Effect of BMI on hepatic lipase activity
The BMIs of the men in this study ranged from 18 to 43 kg/m². Hepatic lipase activity was positively correlated with BMI both in white men ( Figure 1) and in African American men ( Figure 2). When white men were ranked by BMI, the lower tertile had BMIs below 24 kg/m², while the upper tertile had BMIs greater than 27 kg/m². Mean hepatic lipase activity was significantly higher in the upper tertile than in the middle or lower tertiles ( Table 1). Because of the smaller sample size, African Americans were divided into two groups comprising those falling above and those falling below the median BMI. Mean hepatic lipase activity was significantly higher in the group with higher BMIs than in the group with lower BMIs ( Table 2).

View larger version (14K): [in this window] [in a new window]   Figure 2. Scatterplot of body mass index (BMI) and postheparin plasma hepatic lipase activity (PHLA) in 51 African American men. The line indicates the least-squares regression line. r is the correlation coefficient.

Effect of LIPC genotype on hepatic lipase activity
In both ethnic groups, hepatic lipase activity was highest in homozygotes for the -514C allele, lower in -514CT heterozygotes and lowest in -514T homozygotes (Table 1 and Table 2).

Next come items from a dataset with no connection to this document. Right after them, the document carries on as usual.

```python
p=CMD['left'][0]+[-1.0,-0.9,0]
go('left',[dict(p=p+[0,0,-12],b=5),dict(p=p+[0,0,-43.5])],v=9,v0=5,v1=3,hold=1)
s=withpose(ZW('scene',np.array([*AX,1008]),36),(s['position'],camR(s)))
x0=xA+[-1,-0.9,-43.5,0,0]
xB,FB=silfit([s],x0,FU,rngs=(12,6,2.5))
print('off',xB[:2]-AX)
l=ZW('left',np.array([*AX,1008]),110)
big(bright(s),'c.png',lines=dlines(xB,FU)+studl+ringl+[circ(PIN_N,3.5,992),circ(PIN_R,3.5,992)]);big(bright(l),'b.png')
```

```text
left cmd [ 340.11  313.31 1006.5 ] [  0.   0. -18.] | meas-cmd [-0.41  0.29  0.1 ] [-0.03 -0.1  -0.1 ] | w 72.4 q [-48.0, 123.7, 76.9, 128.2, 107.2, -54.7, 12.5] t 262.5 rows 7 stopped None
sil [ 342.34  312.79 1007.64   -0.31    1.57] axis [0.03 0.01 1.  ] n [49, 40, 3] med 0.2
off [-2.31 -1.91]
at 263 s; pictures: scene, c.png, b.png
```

Combined effects of LIPC genotype and BMI on hepatic lipase activity
To assess the combined effect of LIPC genotype and BMI, men were grouped by genotype and then ranked by BMI. Among whites, mean hepatic lipase activity was significantly higher in the upper tertile than in the lower tertile in -514C homozygotes, and in -514CT heterozygotes ( Figure 3, Table 1). Of the seven white men who were homozygous for the -514T allele, hepatic lipase activity was lower in the three who had BMIs within the lower tertile of the whole group (i.e., less than 24 kg/m²), than in the three men who had BMIs in the upper tertile (greater than 27 kg/m²). Among African Americans, mean hepatic lipase activity was higher among men with higher BMIs than among men with lower BMIs for each genotype group. These differences in hepatic lipase activity were statistically significant for the -514C and -514T homozygotes, but not for the -514CT heterozygotes.

View larger version (11K): [in this window] [in a new window]   Figure 3. Postheparin plasma hepatic lipase activity in white men grouped by LIPC genotype and body mass index (BMI). The group CCH includes men who are -514C homozygotes and have a BMI in the upper tertile. CCL includes men who are -514C homozygotes and have a BMI in the lower tertile. The group CTH includes men who are -514CT heterozygotes and have a BMI in the upper tertile. CTL includes men who are -514CT heterozygotes and have a BMI in the lower tertile. The group TTH includes men who are -514T homozygotes and have a BMI in the upper tertile. TTL includes men who are -514T homozygotes and have a BMI in the lower tertile.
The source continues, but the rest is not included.